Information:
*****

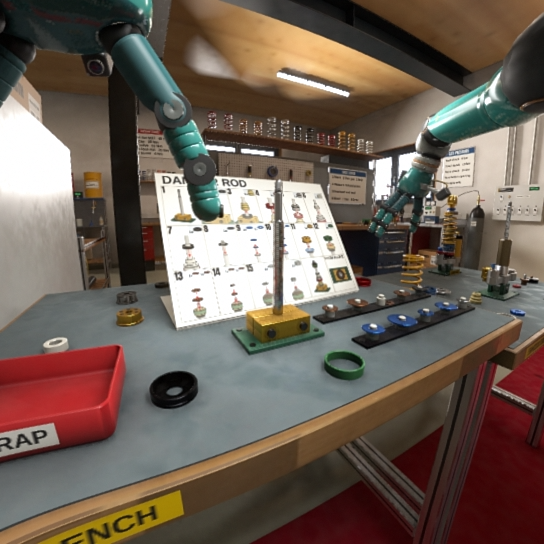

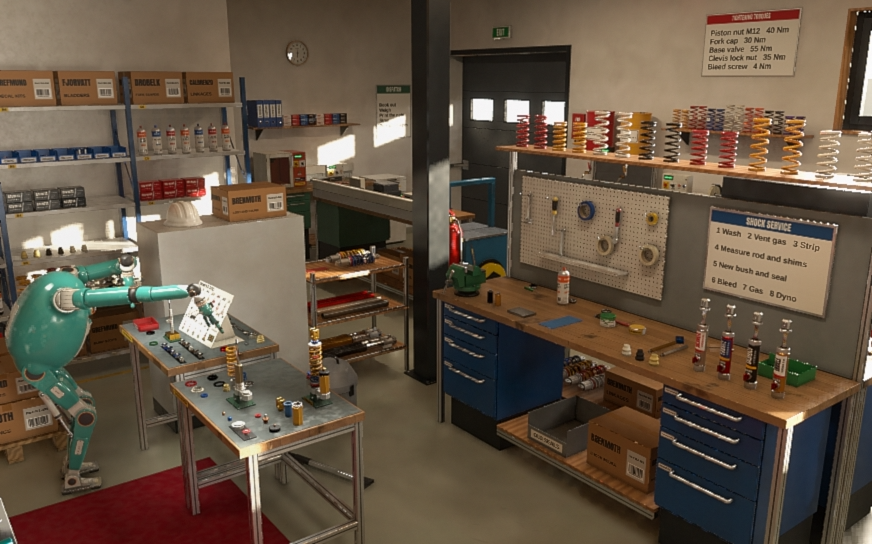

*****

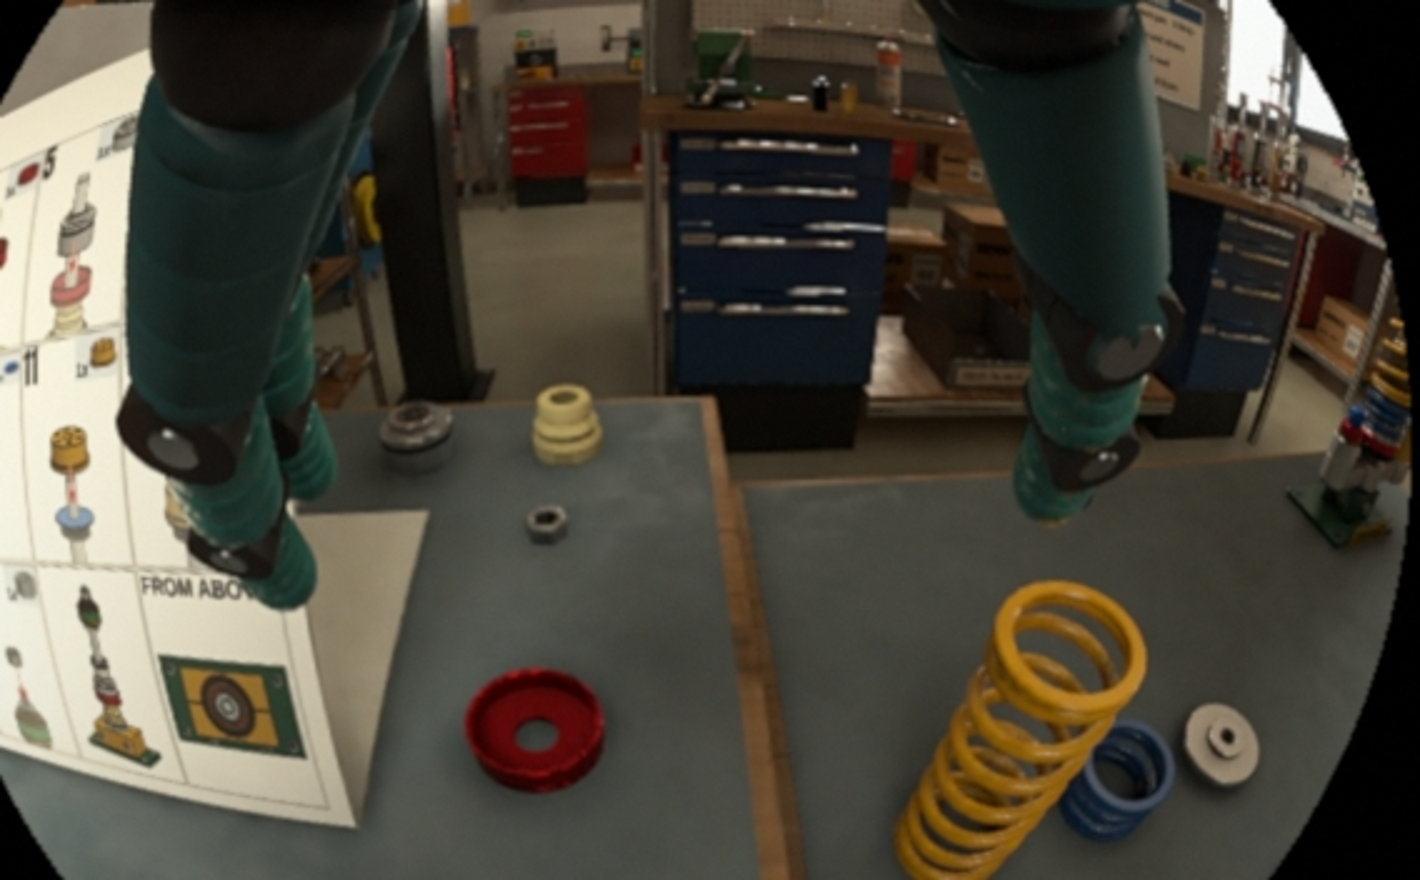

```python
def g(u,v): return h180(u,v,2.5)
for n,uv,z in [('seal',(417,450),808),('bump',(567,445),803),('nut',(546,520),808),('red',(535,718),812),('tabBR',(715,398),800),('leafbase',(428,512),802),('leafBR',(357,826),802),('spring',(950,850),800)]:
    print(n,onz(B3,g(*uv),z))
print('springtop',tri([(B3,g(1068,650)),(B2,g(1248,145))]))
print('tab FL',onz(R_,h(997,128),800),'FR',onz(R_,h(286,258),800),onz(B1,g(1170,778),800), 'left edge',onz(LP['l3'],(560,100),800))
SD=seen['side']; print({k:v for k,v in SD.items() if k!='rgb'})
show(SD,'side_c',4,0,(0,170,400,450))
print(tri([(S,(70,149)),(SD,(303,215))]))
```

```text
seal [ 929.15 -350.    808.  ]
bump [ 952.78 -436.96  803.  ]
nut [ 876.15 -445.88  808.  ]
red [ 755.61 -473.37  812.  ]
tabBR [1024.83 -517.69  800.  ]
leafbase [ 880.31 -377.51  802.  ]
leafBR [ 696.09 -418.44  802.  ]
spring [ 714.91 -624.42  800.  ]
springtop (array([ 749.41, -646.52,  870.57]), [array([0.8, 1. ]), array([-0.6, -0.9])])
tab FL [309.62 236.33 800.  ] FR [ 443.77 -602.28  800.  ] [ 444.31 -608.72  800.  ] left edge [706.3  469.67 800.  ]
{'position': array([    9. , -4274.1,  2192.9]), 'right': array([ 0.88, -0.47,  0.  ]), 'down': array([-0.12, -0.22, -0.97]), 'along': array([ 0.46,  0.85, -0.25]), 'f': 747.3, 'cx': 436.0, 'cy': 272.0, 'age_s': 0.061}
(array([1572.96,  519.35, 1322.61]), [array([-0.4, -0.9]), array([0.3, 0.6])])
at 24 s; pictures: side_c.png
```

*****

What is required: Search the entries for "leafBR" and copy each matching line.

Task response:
for n,uv,z in [('seal',(417,450),808),('bump',(567,445),803),('nut',(546,520),808),('red',(535,718),812),('tabBR',(715,398),800),('leafbase',(428,512),802),('leafBR',(357,826),802),('spring',(950,850),800)]:
leafBR [ 696.09 -418.44  802.  ]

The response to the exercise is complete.